Inutilité et manque de subtilité

Mais au delà du cliché, encore acceptable dans le déroulement d’un roman de cape et d’épée, ce sont les scènes inutiles et les impressions de remplissage plein de vide qui marquent. En effet, ce tome voit par exemple le retour d’un opposant redoutable. Mais le tapage autour de celui-ci, notamment face à une grande menace sur Paris, ne sert pas grand chose. Aucune de ses actions n’a d’incidence majeure sur la trame principale et frisent parfois l’incohérence (quel poids un caprice personnel peut-il avoir à l’aube de la réalisation d’un Grand Dessein…). Plusieurs scènes au fil du tome ne paraissent ainsi pas trouver leur place ou manquent de naturel dans le flot du récit, et souffrent d’indifférence ou d’oublis spontanés de la part du lecteur, comme cela aura pu se produire dans l’opus précédent.

Le manque de subtilité, réside encore une fois (cf.tome 2) dans les révélations assénées sans indice préalable et qui coupent court à toute surprise. Amenées sans détour aucun, celles-ci ne laissent pas au lecteur la possibilité d’extrapoler, l’auteur concluant à sa place.

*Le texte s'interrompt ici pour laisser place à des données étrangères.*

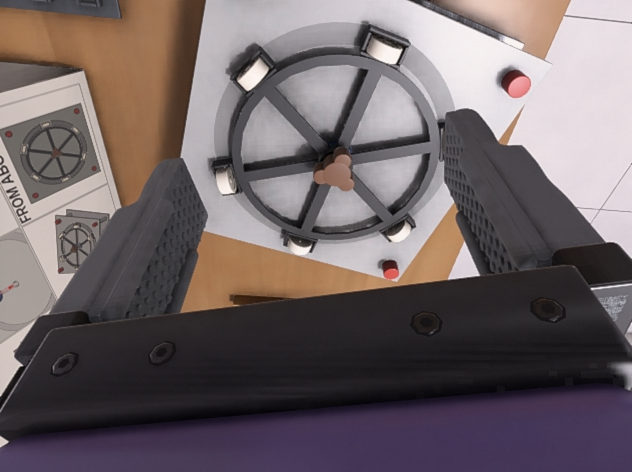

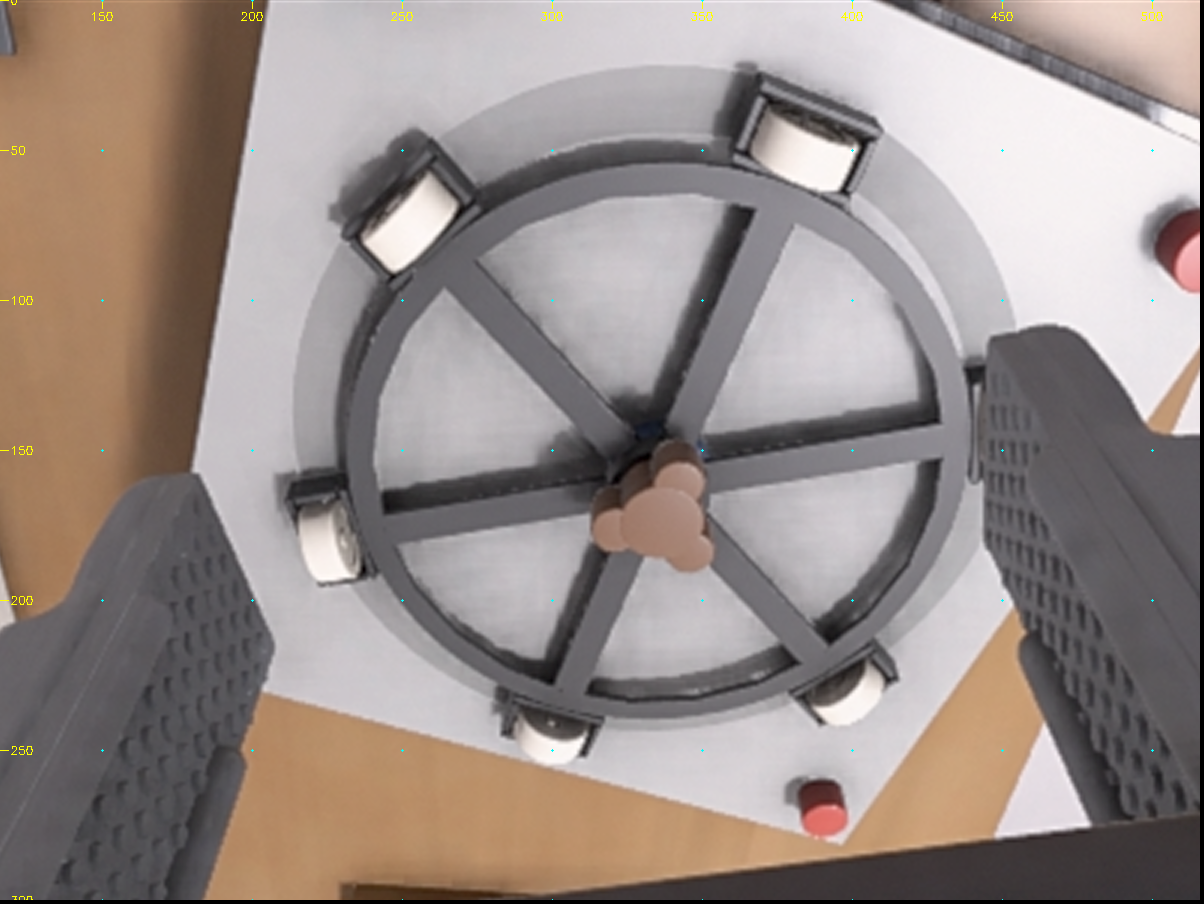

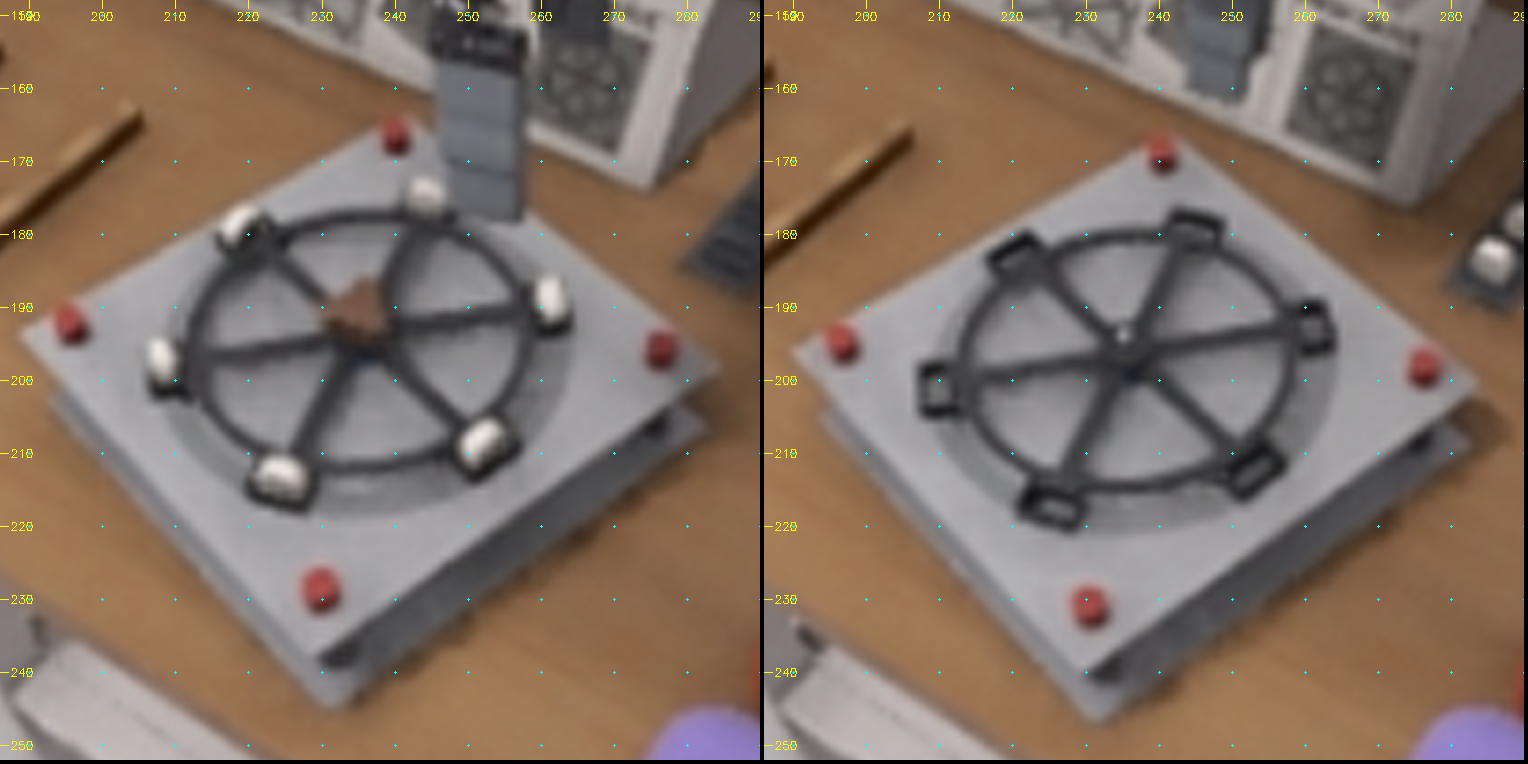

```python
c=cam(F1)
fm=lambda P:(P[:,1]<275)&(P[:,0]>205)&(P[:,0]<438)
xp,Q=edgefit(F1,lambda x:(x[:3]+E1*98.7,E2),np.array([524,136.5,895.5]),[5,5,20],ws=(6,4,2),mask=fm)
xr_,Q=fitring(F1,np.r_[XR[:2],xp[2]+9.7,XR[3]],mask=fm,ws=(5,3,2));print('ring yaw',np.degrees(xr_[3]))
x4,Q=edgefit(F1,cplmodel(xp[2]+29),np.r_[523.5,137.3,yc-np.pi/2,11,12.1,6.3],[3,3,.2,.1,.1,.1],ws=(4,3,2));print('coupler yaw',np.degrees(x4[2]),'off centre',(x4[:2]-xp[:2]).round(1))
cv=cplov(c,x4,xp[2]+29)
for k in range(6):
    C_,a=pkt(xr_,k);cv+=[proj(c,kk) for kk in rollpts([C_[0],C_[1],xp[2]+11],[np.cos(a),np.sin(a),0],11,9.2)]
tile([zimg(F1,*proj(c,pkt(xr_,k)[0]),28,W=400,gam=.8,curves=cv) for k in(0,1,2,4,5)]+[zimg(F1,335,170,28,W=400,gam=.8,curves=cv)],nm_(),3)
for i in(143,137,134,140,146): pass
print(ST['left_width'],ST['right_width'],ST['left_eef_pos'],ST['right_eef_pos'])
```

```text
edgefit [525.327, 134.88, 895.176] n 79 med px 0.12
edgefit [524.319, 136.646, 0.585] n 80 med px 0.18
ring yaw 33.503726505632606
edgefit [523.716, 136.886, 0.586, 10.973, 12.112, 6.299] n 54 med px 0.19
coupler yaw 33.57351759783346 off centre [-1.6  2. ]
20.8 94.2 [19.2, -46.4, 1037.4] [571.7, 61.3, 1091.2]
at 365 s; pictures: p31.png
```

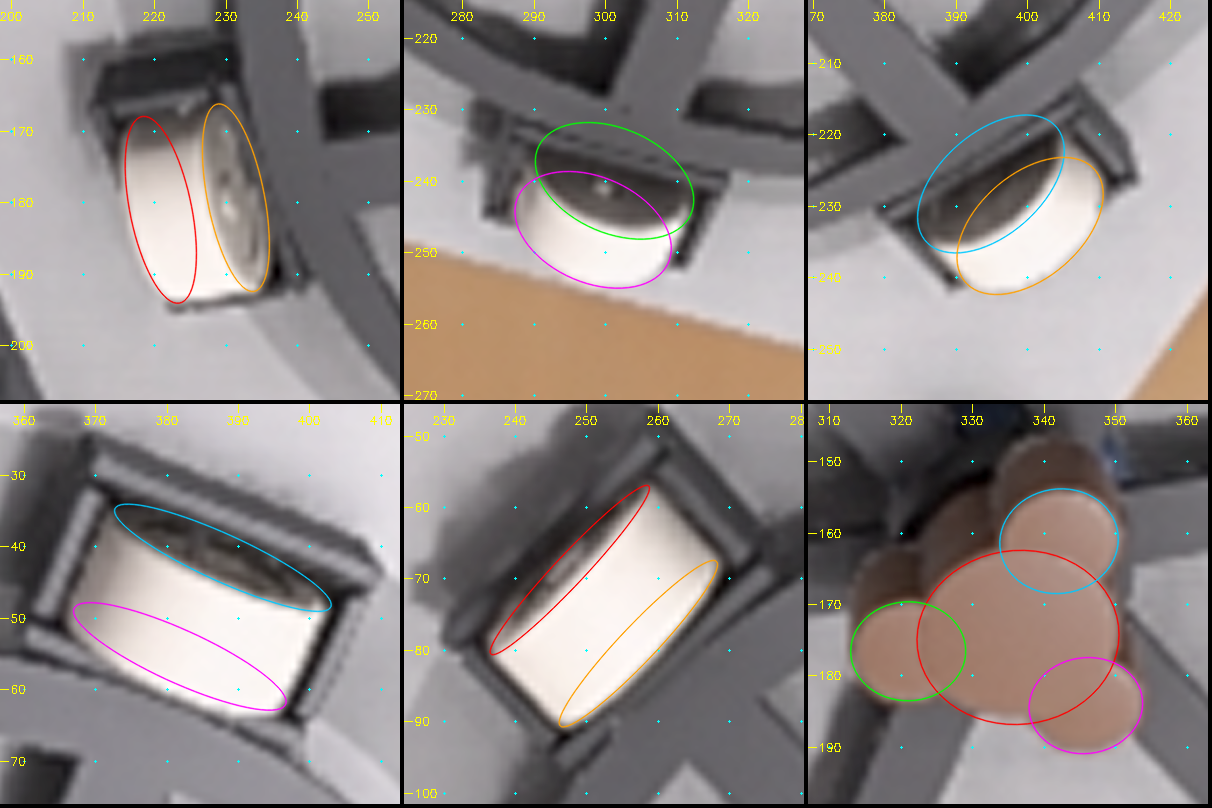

Bref, le lecteur ne se sent pas libre de sa lecture, lui qui n’est déjà pas acteur de par sa condition d’homme (ou femme) du XXIè siècle et de par son attachement fragile aux personnages et leur situation. Dommage car un peu plus de finesse aurait bien caractérisé cette époque d’apparences et de galanterie.
De plus, les clés de l’intrigue lui sont dévoilées par un personnage et bien malin le lecteur qui aurait compris de quoi il retourne sans les explications de celui-ci. Des indices, toujours un manque d’indice, pour arriver plus en douceur vers la compréhension globale et garder l’attention pleine et entière du public.

Conclusion sur la trilogie

Les dernières pages du Dragon des Arcanes concluent très bien le cycle, replaçant le contexte historique et son futur immédiat, envoyant les héros vers d’autres horizons et laissant ouverte la porte des complots et des intrigues car une bataille n’est point une guerre, aussi faut-il toujours rester sur ses gardes.
Concernant la trilogie, il est à regretter un manque de cohérence globale. « Tout ça pour ça » pourrait-on se dire ; un roman simple de Cape et d’épée aurait pu suffire au bonheur, là où une intrigue de fantasy, ressentie comme très accessoire, ne convainc finalement pas vraiment. Du beau spectacle néanmoins, même s’il manque de profondeur et de cohésion entre les tomes, qui saura conquérir les fans de la première heure jusqu’au bout mais laissera les sceptiques… toujours sceptiques.

Merci à Bragelonne et Livraddict pour cette lecture qui, si elle n’a pas été convaincante, a éveillé assez ma curiosité pour tenter une autre lecture avec l’auteur. La trilogie Wielstadt est dans ma PAL et j’espère pouvoir mieux apprécier cette plume non dénuée de talent.